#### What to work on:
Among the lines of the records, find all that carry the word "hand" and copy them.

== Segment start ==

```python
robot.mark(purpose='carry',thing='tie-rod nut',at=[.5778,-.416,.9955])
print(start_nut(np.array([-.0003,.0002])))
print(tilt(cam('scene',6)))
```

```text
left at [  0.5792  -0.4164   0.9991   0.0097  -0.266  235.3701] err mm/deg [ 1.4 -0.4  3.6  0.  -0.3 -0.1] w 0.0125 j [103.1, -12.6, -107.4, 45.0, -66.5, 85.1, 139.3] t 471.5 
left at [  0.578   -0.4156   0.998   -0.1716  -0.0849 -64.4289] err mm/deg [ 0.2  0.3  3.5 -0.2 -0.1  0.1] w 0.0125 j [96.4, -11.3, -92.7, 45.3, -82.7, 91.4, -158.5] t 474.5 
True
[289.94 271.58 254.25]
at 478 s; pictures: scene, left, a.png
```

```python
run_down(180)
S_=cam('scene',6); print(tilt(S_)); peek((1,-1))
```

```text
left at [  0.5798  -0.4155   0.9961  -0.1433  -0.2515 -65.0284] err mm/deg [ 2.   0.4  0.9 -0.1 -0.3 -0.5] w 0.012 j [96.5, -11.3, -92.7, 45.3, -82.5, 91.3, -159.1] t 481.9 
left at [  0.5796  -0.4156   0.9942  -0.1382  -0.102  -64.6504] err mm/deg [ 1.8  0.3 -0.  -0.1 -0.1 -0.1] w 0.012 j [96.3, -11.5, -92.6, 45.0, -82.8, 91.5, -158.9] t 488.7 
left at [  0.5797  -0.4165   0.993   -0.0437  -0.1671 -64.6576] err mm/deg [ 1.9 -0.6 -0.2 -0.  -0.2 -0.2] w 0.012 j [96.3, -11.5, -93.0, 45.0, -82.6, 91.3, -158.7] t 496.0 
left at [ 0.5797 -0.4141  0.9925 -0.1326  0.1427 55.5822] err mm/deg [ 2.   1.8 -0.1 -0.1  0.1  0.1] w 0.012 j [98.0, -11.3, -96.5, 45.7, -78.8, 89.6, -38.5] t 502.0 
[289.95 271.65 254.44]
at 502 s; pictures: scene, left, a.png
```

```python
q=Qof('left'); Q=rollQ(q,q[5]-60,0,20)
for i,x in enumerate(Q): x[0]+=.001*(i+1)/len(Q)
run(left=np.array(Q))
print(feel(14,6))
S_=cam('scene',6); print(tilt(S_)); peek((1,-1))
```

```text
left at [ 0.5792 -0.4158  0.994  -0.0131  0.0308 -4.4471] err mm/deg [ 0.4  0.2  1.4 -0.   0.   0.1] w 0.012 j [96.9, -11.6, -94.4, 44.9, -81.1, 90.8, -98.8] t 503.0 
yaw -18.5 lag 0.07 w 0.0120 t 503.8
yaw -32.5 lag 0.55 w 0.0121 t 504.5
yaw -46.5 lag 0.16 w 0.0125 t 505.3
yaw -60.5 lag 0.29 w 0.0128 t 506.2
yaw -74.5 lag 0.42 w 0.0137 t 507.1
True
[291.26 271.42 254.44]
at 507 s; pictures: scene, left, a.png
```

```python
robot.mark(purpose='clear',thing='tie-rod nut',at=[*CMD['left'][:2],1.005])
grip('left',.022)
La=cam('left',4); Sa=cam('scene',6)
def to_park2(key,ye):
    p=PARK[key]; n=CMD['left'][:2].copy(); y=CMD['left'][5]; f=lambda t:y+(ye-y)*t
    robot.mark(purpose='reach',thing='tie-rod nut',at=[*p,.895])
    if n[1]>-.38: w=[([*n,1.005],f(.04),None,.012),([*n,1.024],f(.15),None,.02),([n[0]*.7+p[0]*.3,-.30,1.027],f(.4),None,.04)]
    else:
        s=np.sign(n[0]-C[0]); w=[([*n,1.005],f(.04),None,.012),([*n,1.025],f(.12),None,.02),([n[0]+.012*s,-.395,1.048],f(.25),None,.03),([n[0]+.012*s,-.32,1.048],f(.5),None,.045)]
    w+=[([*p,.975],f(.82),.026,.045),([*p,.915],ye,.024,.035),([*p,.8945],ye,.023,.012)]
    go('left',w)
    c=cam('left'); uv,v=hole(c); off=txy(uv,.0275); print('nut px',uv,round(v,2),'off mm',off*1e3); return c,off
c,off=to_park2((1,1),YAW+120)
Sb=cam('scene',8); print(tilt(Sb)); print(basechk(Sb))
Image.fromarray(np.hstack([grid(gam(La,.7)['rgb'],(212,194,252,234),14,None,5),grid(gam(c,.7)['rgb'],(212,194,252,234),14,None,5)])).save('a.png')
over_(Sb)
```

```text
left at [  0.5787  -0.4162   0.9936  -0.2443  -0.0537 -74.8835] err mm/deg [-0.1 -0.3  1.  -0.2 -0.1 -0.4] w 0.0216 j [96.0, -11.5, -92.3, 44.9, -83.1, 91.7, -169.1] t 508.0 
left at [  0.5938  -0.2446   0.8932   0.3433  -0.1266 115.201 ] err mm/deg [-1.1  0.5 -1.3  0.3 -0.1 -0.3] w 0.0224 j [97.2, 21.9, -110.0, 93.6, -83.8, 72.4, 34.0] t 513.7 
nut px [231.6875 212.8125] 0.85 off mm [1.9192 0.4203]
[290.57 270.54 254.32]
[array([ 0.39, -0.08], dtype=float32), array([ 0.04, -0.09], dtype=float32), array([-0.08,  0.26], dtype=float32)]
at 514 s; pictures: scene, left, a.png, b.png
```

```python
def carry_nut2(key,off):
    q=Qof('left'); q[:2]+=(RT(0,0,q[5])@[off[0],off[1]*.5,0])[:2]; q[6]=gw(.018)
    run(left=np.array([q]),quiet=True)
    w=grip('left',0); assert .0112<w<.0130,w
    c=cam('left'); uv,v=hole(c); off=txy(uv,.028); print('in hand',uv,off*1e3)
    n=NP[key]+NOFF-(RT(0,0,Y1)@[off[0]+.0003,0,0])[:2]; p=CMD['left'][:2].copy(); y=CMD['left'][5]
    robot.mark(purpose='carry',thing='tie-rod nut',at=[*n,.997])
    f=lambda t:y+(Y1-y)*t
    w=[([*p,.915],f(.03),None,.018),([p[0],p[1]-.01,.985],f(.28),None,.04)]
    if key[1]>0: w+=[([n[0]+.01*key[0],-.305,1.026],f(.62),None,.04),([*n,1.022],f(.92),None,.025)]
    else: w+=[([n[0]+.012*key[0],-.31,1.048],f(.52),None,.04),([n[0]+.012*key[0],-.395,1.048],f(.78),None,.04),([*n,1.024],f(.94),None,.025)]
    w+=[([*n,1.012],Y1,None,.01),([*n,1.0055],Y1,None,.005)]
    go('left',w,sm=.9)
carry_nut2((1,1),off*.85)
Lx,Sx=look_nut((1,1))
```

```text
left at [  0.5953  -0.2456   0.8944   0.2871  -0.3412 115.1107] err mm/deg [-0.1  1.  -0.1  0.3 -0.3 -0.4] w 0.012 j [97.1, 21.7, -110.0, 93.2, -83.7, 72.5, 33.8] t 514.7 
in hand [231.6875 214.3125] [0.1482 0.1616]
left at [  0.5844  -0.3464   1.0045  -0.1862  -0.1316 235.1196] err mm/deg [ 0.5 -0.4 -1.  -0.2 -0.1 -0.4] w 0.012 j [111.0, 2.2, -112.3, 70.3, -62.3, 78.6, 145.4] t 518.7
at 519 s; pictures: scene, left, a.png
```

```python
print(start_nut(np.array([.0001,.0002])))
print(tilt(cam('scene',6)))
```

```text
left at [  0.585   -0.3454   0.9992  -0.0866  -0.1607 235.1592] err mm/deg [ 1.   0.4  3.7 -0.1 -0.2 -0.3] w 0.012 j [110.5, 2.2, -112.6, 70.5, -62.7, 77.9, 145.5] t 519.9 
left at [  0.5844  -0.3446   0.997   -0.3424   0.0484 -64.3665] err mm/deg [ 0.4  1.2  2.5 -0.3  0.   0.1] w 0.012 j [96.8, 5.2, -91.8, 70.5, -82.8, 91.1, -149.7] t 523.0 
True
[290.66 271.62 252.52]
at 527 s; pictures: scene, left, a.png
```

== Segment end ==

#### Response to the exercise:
    c=cam('left'); uv,v=hole(c); off=txy(uv,.028); print('in hand',uv,off*1e3)
in hand [231.6875 214.3125] [0.1482 0.1616]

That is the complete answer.